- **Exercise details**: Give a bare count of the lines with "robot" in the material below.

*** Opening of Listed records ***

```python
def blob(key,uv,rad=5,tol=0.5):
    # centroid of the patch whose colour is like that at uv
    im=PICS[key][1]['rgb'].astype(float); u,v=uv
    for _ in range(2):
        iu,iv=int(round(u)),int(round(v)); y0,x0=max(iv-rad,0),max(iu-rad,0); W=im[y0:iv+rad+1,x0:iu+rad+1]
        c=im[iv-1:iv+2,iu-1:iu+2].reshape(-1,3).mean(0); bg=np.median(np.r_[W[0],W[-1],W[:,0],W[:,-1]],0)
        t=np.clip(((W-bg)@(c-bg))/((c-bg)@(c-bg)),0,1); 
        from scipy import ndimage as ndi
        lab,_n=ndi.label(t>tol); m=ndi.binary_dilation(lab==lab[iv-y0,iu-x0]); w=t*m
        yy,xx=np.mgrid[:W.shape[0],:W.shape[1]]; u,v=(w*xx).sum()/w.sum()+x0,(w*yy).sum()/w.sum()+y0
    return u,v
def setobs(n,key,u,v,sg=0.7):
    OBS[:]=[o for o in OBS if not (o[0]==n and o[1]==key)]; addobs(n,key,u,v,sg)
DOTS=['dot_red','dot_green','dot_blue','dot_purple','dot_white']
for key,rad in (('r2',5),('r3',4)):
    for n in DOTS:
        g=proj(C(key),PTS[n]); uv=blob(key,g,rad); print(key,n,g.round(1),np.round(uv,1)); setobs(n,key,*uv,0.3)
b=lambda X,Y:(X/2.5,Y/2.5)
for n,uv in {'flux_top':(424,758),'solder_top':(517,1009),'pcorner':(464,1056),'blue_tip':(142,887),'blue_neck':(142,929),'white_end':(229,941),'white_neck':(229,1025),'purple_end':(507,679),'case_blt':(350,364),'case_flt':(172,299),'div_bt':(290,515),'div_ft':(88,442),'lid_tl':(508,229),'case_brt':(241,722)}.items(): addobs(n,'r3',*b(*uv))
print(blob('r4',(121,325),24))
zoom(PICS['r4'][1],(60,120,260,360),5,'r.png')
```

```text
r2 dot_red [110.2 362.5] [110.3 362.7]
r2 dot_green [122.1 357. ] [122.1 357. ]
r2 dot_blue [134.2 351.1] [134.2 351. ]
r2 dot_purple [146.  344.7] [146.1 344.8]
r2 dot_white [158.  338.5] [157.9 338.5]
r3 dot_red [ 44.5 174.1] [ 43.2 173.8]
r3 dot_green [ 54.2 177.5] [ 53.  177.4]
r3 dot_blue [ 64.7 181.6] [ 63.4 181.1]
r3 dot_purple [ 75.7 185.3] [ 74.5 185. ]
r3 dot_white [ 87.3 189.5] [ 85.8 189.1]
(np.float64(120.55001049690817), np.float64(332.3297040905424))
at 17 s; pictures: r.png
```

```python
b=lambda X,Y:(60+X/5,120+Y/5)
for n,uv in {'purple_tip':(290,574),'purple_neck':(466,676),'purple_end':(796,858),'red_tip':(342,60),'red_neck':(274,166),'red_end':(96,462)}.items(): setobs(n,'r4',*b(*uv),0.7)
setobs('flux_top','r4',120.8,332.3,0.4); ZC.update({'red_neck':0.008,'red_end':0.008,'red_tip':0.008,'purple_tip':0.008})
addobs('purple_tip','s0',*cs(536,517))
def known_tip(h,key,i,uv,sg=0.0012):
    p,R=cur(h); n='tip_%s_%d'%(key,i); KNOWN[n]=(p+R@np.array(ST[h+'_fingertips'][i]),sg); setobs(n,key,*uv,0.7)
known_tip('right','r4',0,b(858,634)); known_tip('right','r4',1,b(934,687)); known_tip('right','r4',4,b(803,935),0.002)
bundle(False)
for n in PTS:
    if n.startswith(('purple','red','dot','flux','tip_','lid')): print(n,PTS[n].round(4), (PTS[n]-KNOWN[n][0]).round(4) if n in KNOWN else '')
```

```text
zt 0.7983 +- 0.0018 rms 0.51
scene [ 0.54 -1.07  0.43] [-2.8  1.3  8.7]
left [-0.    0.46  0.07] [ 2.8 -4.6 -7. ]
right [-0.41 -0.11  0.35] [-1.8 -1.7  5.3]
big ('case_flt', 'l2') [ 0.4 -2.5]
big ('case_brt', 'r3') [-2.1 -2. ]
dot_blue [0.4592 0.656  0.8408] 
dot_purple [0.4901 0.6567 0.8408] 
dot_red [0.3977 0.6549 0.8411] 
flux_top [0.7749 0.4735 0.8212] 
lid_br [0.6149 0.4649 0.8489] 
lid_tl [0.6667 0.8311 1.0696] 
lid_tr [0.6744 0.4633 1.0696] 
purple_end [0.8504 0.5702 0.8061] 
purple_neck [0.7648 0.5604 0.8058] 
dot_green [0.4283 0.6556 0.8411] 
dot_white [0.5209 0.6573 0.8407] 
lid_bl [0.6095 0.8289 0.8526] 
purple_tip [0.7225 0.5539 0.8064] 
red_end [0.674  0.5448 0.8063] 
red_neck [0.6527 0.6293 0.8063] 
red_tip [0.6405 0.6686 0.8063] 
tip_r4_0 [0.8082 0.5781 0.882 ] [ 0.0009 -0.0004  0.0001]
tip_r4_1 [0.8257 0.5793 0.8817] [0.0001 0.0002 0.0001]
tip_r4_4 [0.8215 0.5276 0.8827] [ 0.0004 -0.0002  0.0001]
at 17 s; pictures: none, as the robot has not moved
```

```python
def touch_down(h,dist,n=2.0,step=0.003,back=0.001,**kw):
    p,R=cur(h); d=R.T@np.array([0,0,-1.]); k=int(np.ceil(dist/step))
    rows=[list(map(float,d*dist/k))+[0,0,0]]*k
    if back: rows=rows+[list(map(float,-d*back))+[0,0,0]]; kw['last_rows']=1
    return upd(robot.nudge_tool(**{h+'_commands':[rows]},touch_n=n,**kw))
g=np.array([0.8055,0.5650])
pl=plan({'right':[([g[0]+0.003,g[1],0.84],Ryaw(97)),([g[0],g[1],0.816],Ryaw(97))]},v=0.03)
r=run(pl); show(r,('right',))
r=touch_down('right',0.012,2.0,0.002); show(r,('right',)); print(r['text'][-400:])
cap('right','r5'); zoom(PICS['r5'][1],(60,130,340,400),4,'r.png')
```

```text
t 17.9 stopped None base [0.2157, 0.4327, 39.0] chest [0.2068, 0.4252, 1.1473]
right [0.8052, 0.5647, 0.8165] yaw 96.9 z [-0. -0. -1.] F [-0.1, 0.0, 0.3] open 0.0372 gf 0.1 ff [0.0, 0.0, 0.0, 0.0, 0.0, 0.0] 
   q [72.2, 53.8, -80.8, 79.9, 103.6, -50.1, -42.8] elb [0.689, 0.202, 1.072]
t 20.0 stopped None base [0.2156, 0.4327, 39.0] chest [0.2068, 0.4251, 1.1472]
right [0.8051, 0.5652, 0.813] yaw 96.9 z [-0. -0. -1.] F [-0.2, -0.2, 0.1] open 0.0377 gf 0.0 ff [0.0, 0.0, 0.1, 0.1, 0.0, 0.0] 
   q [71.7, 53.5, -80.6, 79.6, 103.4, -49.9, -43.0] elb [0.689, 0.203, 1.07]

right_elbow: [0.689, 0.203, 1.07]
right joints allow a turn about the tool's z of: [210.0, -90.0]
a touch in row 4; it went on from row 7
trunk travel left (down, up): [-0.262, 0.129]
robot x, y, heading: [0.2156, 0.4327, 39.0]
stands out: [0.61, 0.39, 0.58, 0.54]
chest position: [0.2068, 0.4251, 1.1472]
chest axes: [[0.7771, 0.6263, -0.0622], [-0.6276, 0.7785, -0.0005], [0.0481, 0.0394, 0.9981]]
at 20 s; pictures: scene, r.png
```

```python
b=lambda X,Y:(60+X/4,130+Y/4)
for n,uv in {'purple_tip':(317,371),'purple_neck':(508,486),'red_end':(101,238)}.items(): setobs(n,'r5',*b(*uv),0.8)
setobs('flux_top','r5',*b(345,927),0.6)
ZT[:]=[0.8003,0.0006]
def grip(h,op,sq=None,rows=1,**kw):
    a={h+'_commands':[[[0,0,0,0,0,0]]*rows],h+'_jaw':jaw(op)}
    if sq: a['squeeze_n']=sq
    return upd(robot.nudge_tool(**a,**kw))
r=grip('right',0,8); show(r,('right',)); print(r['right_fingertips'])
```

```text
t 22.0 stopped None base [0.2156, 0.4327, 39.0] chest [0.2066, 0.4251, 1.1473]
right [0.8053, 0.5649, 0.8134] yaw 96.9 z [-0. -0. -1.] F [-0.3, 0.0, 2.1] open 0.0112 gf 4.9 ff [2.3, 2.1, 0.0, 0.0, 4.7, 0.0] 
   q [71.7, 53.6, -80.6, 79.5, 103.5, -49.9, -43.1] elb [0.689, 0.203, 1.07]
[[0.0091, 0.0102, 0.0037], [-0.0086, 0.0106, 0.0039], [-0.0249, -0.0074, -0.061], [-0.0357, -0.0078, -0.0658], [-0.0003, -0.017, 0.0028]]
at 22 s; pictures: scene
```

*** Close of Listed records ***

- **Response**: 4